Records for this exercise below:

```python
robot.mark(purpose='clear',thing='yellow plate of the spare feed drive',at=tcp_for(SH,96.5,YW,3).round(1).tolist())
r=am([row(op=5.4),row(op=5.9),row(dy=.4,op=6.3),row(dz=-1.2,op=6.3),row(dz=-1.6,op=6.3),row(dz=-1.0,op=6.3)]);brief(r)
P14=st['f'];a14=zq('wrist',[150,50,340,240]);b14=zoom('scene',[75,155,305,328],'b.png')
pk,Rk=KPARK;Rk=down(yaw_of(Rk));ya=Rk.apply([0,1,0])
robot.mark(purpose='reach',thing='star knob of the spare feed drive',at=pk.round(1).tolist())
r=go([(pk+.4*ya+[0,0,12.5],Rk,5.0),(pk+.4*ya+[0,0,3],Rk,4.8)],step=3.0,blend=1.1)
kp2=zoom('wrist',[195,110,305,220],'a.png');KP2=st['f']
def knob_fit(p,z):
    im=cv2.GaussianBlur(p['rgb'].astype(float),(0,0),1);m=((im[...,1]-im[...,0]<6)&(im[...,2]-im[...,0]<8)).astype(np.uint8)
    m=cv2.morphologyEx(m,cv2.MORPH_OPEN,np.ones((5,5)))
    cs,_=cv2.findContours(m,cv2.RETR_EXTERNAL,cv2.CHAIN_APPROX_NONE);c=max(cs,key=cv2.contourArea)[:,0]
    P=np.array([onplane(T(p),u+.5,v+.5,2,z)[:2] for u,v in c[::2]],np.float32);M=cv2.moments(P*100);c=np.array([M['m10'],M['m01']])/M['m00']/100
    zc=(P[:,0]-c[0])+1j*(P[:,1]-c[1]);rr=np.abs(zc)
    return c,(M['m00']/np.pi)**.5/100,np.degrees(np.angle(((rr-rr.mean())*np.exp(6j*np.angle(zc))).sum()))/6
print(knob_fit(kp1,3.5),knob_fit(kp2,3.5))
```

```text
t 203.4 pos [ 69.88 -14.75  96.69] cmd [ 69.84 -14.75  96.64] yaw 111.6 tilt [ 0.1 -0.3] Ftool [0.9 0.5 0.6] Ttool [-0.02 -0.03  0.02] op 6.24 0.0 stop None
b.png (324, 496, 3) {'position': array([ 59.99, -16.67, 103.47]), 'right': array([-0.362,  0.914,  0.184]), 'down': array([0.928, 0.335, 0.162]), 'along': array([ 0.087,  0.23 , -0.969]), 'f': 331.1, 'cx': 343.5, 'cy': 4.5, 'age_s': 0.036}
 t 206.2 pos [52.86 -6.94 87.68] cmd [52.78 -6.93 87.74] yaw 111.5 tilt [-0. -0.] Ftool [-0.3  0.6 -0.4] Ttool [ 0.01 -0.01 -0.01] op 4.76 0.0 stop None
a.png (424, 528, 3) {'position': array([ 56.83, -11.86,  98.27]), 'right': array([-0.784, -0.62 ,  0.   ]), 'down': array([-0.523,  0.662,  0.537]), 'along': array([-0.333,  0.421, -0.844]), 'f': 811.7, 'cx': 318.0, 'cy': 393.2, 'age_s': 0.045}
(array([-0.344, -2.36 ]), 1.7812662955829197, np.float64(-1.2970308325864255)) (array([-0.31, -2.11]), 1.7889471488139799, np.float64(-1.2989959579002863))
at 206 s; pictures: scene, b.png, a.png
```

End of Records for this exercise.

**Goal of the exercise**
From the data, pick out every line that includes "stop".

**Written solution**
t 203.4 pos [ 69.88 -14.75  96.69] cmd [ 69.84 -14.75  96.64] yaw 111.6 tilt [ 0.1 -0.3] Ftool [0.9 0.5 0.6] Ttool [-0.02 -0.03  0.02] op 6.24 0.0 stop None
 t 206.2 pos [52.86 -6.94 87.68] cmd [52.78 -6.93 87.74] yaw 111.5 tilt [-0. -0.] Ftool [-0.3  0.6 -0.4] Ttool [ 0.01 -0.01 -0.01] op 4.76 0.0 stop None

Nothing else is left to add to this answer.